I am so at home in Dublin, more than any other city, that I feel it has always been familiar to me. It took me years to see through its soft charm to its bitter prickly kernel - which I quite like too.

Poppy Day, Poppy Year

It is still five weeks to Remembrance Sunday and Armistice Day but it surely will be no more than a week or so before poppies begin to make their appearance on British television, and a few days after that they will be ubiquitous: “remembrance” of “the fallen” and all that goes with it (and quite a lot goes with it) is pretty much compulsory in official Britain (presenter Jon Snow has referred to “Poppy Fascism”).

We are a year out from the hundredth anniversary but already the commemoration is cranking up, though not in a manner that is to everyone’s satisfaction. Max Hastings, writing in the Daily Mail back in June, warned that there was a mood afoot in Britain to try and get through the thing without being beastly to the Germans, and – yes – political correctness had taken hold. Let no one suggest, Hastings fulminated, that anyone other than the Germans and Austrians bore any responsibility for the conflict.

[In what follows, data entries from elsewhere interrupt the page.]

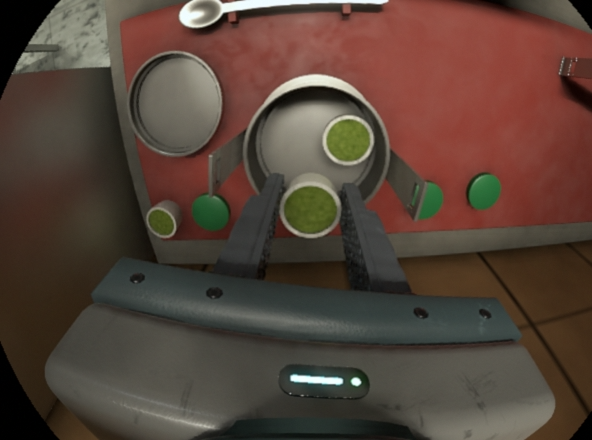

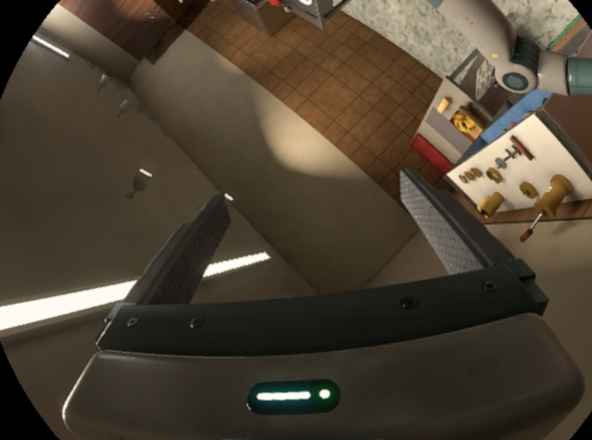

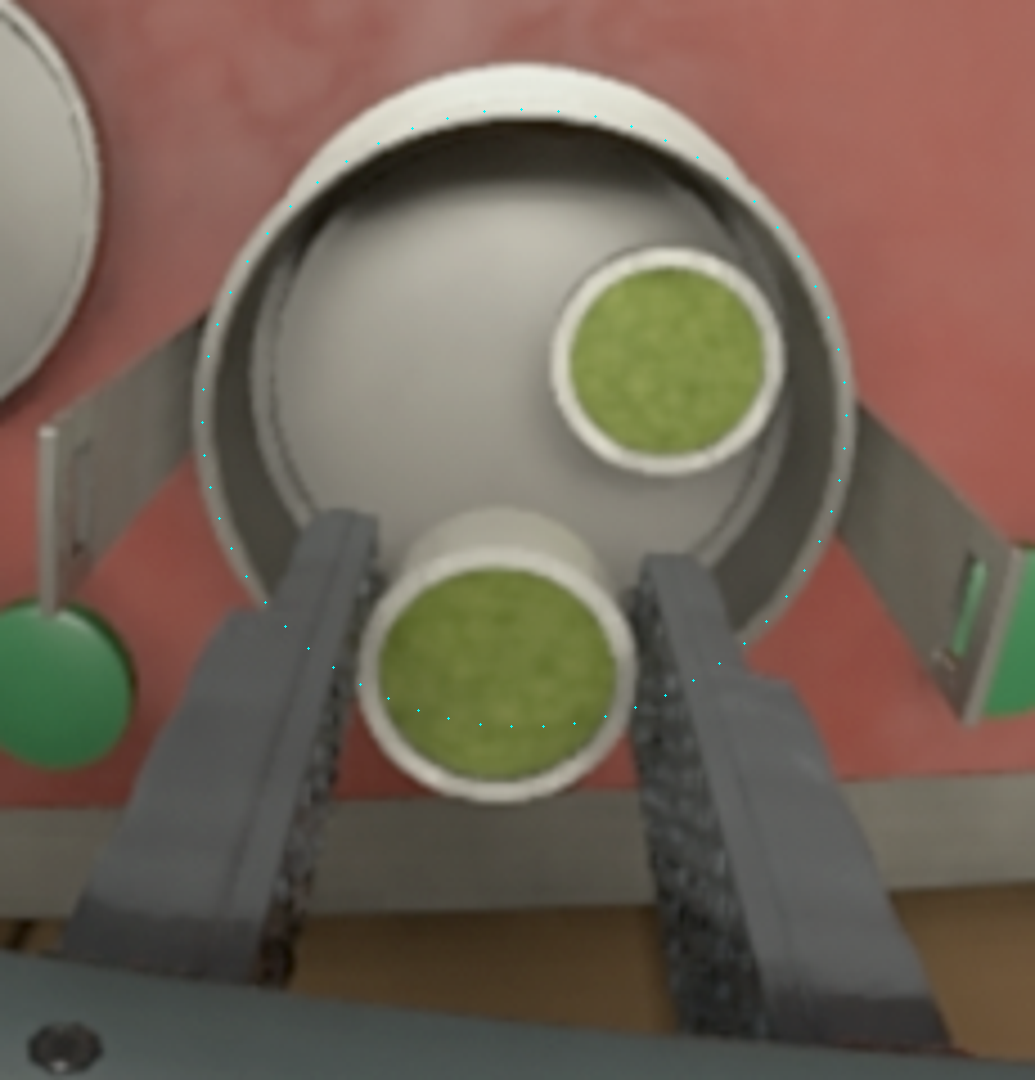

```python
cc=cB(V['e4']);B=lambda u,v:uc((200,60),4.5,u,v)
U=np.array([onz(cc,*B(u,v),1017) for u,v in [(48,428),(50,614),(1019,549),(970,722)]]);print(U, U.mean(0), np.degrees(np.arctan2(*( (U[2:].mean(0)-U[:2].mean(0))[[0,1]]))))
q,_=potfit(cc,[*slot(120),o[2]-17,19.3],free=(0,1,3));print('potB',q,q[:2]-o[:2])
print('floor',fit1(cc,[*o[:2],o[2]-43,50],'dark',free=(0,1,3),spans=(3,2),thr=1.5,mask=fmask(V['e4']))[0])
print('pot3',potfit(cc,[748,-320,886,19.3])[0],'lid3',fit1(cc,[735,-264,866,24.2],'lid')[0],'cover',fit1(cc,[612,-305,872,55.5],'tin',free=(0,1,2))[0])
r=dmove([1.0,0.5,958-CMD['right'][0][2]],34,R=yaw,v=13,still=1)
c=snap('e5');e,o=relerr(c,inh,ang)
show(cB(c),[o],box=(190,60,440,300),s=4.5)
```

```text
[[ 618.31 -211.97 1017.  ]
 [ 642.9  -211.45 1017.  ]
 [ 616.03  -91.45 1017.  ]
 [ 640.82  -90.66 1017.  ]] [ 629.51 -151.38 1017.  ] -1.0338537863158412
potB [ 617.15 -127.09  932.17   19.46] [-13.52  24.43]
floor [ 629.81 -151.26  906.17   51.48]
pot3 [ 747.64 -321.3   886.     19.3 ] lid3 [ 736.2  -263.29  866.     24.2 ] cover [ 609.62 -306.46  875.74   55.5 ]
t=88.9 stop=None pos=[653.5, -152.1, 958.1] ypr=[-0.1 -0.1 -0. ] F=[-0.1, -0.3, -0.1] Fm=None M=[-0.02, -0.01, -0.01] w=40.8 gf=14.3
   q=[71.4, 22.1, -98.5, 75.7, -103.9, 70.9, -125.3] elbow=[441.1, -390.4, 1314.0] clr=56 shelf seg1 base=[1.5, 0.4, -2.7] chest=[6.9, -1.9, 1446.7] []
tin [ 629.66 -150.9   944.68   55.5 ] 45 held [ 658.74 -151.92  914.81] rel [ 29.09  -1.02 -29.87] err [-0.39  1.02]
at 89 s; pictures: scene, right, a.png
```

In the Guardian (October 5th), Ian Jack reviews, largely favourably, what would seem to be an engaging if conventional popular history of the war, as seen from the home front, by Jeremy Paxman (Great Britain’s Great War, published by Viking):

What had it all been for? In his introduction, Paxman proclaims sternly that “it won’t do” to think of the first world war as a pointless waste of life, with Wilfrid Owen’s poetry providing “the urtext of the conviction that all war is futile”. But these are two different points. All war may not be futile; some wars certainly are. Naturally it helps our understanding of this or any war if we recognise “why so many people at the time believed it to be not only unavoidable but even necessary”, which he says is his book’s purpose. But we can understand this and still believe the war to be futile.